Fine tuning of the catalytic activity of colicin E7 nuclease domain by systematic N-terminal mutations

Abstract

The nuclease domain of colicin E7 (NColE7) promotes the nonspecific cleavage of nucleic acids at its C-terminal HNH motif. Interestingly, the deletion of four N-terminal residues (446-449 NColE7 = KRNK) resulted in complete loss of the enzyme activity. R447A mutation was reported to decrease the nuclease activity, but a detailed analysis of the role of the highly positive and flexible N-terminus is still missing. Here, we present the study of four mutants, with a decreased activity in the following order: NColE7 >> KGNK > KGNG ∼ GGNK > GGNG. At the same time, the folding, the metal-ion, and the DNA-binding affinity were unaffected by the mutations as revealed by linear and circular dichroism spectroscopy, isothermal calorimetric titrations, and gel mobility shift experiments. Semiempirical quantum chemical calculations and molecular dynamics simulations revealed that K446, K449, and/or the N-terminal amino group are able to approach the active centre in the absence of the other positively charged residues. The results suggested a complex role of the N-terminus in the catalytic process that could be exploited in the design of a controlled nuclease.
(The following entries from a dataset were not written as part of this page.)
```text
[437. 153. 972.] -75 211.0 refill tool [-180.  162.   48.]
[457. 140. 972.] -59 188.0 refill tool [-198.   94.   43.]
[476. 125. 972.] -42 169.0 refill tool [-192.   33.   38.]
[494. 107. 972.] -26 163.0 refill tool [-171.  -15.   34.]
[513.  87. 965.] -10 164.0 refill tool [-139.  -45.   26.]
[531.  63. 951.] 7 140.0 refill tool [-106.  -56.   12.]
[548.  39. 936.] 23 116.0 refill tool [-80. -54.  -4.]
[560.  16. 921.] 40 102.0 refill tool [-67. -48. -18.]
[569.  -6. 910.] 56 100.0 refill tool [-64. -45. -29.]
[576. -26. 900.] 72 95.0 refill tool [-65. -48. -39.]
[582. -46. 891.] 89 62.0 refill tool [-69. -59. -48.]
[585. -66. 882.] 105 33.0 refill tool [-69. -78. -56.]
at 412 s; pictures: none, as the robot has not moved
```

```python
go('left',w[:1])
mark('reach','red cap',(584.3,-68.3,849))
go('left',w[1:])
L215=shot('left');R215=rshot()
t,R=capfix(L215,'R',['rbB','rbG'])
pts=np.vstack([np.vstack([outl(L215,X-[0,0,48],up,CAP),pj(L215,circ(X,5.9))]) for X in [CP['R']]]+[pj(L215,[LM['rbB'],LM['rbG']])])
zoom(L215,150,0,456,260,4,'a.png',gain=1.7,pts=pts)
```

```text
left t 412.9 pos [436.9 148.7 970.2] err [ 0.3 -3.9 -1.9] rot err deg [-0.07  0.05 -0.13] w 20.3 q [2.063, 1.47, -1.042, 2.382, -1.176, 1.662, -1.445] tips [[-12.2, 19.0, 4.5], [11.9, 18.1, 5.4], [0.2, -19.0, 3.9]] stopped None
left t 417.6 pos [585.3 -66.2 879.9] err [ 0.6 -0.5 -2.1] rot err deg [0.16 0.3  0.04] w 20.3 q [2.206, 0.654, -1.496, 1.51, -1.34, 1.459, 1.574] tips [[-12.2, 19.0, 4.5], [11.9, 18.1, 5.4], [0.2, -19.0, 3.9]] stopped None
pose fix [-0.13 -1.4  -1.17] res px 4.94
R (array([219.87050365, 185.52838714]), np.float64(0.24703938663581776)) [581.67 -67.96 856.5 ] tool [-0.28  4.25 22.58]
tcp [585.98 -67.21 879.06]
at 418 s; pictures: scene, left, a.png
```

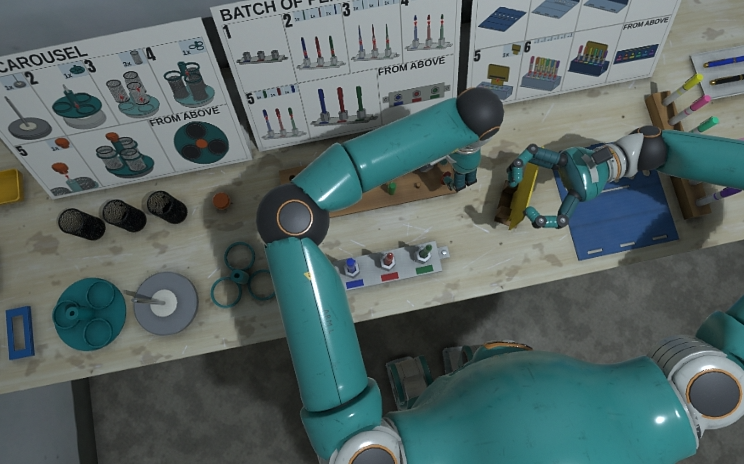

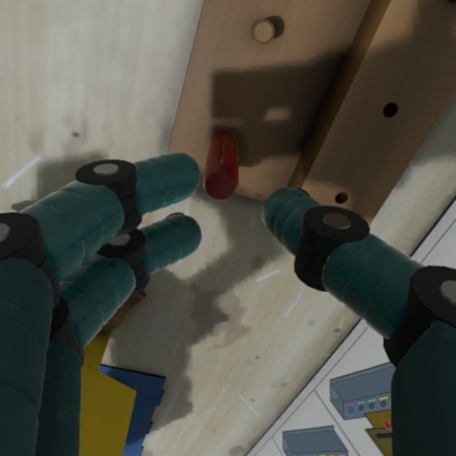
Keywords: DNA cleavage; Zn2+; binding; flow linear dichroism; isothermal calorimetry; positively charged N-terminal residues.

Figure 1

(A) Crystal structure of NColE7 (PDB: 1MZ8⁶) in complex with a Zn²⁺ and a phosphate ion. The HNH motif is in orange and the N-terminal loop is in blue. Among the N-terminal amino acids, R447 is the closest residue to the phosphate ion that forms a bridge between the Zn²⁺-ion and R447. Hydrogen bonds of the backbone of the N-terminus are also shown. (B) Sequences of the purified NColE7 variants. The proteins containing the black part of the sequence denoted by NColE7 will be referred to as wild type (WT) NColE7 in the following text. The four mutants are named KGNK, KGNG, GGNK, and GGNG based on the 446–449 segments of the sequence, respectively. The changes compared to the NColE7 sequence are highlighted in red. The remaining sequence after the Human rhinovirus C3 protease cleavage encoded by pGEX-6P-1 plasmid is written in blue.

Figure 2

Digestion of 28 nM pUC19 (that is 74 µM calculated for base pairs) by 2.8 µM NColE7 mutants, incubated with one equivalent Zinc(II)-acetate before mixing with DNA. The samples were kept at 37°C and run subsequently on 1% agarose gel. In control experiments (data not shown), cleavage of the plasmid DNA incubated with only Zinc(II)-acetate was not observed. 1 kb Molecular Ruler (BioRad) served as the reference.

Figure 3

Cleavage of 130 µM (base pairs) CT-DNA by different nucleases (0.5 µM) followed by FLD spectroscopy. The proteins were preincubated for 30 min in the presence of one equivalent ZnCl₂. The LD signal intensity at 260 nm is taken from baseline corrected spectra of aliquots of the stock solutions, incubated at 37°C. Control experiments included CT-DNA incubated at 37°C without or in the presence of 0.5 µM ZnCl₂, 0.5 µM NColE7, and 60 µM EDTA or 0.5 µM NColE7 and 1 µM Im7.

Figure 4

(A) SRCD spectra of the NColE7 variant proteins. (B) SRCD spectra of WT NColE7 in the absence (two independent measurements) and upon the addition of Zn²⁺-ions. All spectra were normalized to the same 31.6 µM protein concentration.

Figure 5

Microcalorimetric titration of 50 µM KGNG in 20 mM cacodylate buffer, pH = 7.0. The red points at the beginning were ignored during the curve evaluation.

Figure 6

The effect of the CT-DNA binding of NColE7 and the four mutants on the FLD signal intensity at 260 nm. 130 µM CT-DNA (calculated for base pairs) was incubated with 0–5 µM protein and 60 µM EDTA in each case.

Figure 7

(A) Snapshots at 20 ns of the simulations of the mutant proteins: KGNK in red, KGNG in blue, GGNK in cyan, and GGNG in green. The Zn²⁺-ions are shown by spheres and the phosphate ion by sticks. (B) Optimized structure of the mutants and the WT NColE7. NColE7 is in grey, KGNG in blue, GGNK in cyan, and GGNG in green. Molecules were aligned by PyMOL.